If these ideas seem to you to be coming out of nowhere, you are probably not alone. What could Chinese financial savings have to do with the success of its EV industry? But for people who have followed left-ish-wing arguments about trade and geopolitics over the past few years, what Deese is saying is immediately familiar. He is glossing a set of ideas argued most famously by the 2020 book Trade Wars Are Class Wars, by the finance professor Michael Pettis and the financial journalist Matthew C. Klein.
These ideas are widely understood in the world of heterodox economists who resist neoclassical approaches to the field but have received little airing in the broader press. Yet they are increasingly important to understanding how the Biden administration sees the world. As Dylan Matthews of Vox has noted, the Biden administration can sometimes seem like a perplexing alliance of left-wing economic thinkers and China hawks. The Klein-Pettis book is the intellectual mortar fusing those two camps.
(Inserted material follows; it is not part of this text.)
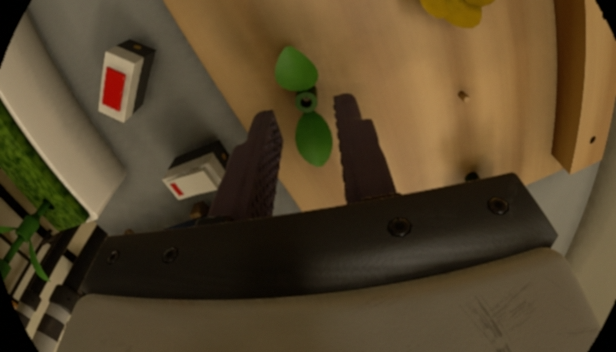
The book’s argument is nuanced and wide-ranging, but here is a brief summary. The global economy, Klein and Pettis argue, suffers from a destabilizing and dangerous imbalance, which, if left unchecked, could spiral into a global war. The cause of this imbalance is that since 1991, a handful of countries — notably China and Germany — have passed policies that depress their workers’ wages. These actions have included higher taxes, welfare cuts, lower environmental standards, and sometimes open graft, but they all achieve the same end: They impose great costs on the working class, artificially suppressing citizens’ income and reducing their quality of life, to the benefit of each country’s industrial leaders.
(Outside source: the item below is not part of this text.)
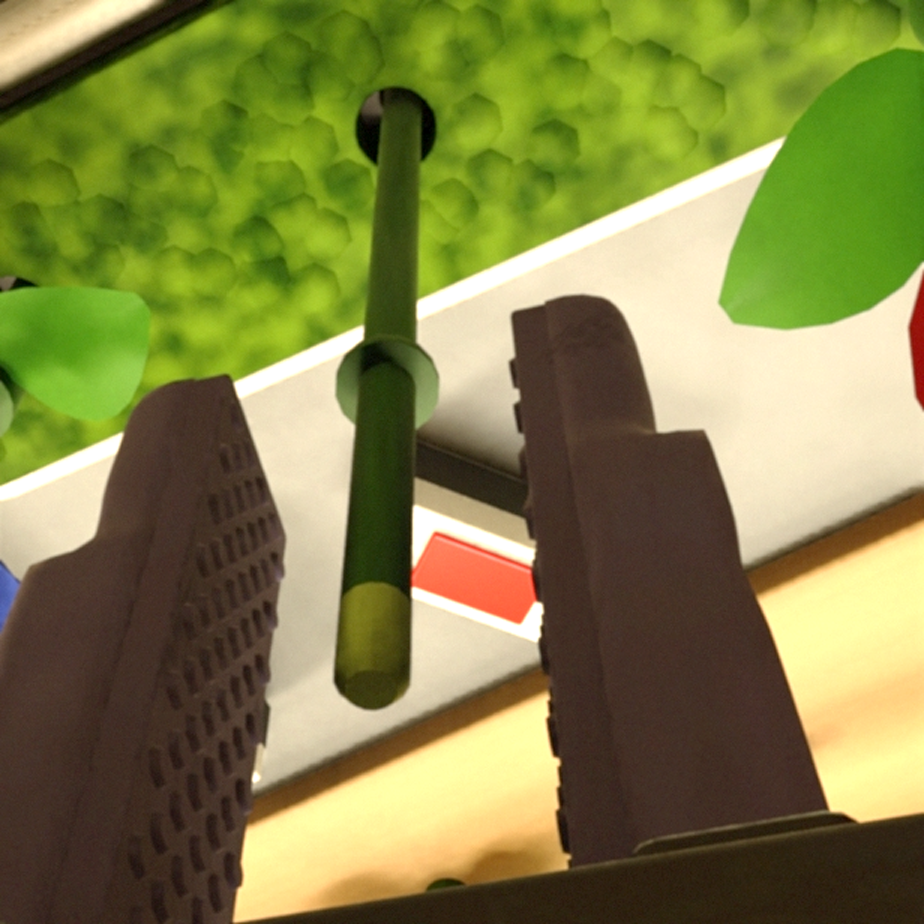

This, the “class war” of the book’s title, has rippled across the global economy in several ways. It has, first, allowed China and some European countries to build up a disproportionately large share of the world’s manufacturing industries. Since workers there are paid so much less than they would be elsewhere, companies are happy to relocate their factories to profit from cheap costs and (in China) low environmental standards. But because Chinese and German workers are systematically underpaid, they cannot afford what they are producing, thus forcing other countries to buy their artificially cheap finished goods. These are the titular “trade wars.”
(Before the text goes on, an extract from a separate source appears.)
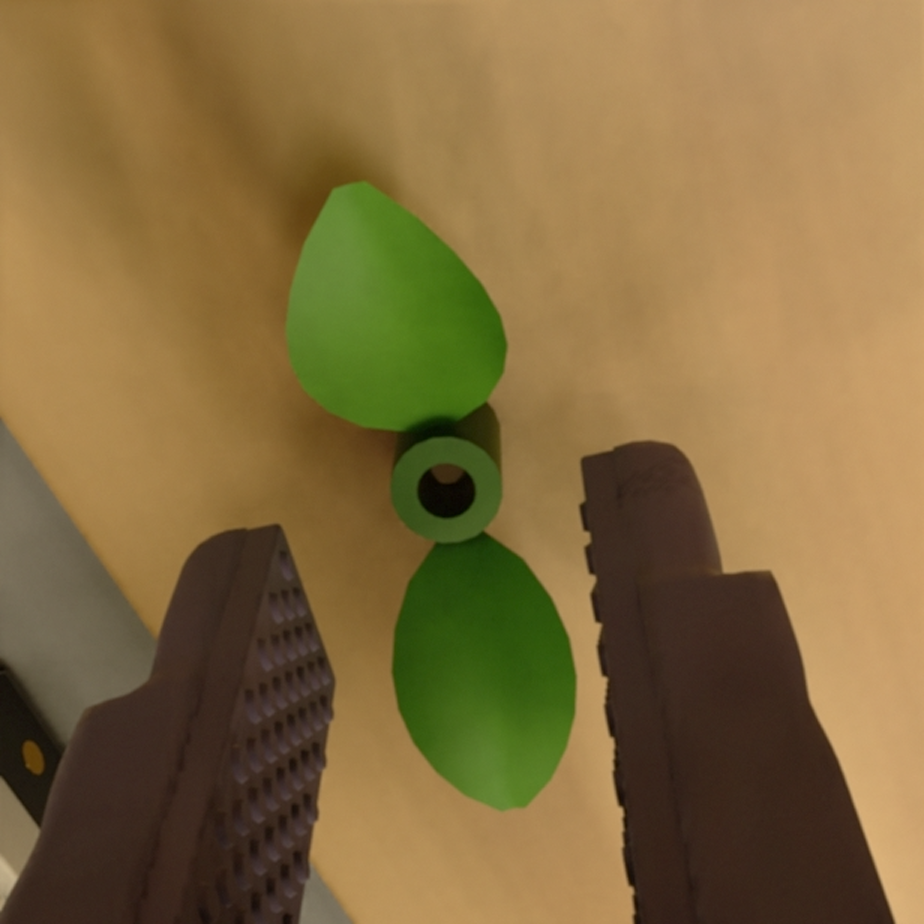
This is not the end of the story. According to Klein and Pettis, China’s “class war” policies — such as its hukou system, which has created a roving migrant class within the country who lack access to welfare benefits — has artificially enriched its wealthy elite. These industrialists, executives, and officials cannot spend their money as fast as they earn it, meaning that they must save it. Specifically, they seek to save it in U.S. dollars, the world’s reserve currency, snapping up dollar-denominated bonds, stocks, and mortgages. This, in turn, drives up asset prices and generates artificial credit bubbles in the United States and its ally countries, as the world’s extra cash seeks a productive outlet somewhere in the American economy. And because global demand for U.S. financial products pushes up the cost of a U.S. dollar, it makes any goods produced in America more expensive, which further dings the competitiveness of American manufacturers versus their Chinese or German peers.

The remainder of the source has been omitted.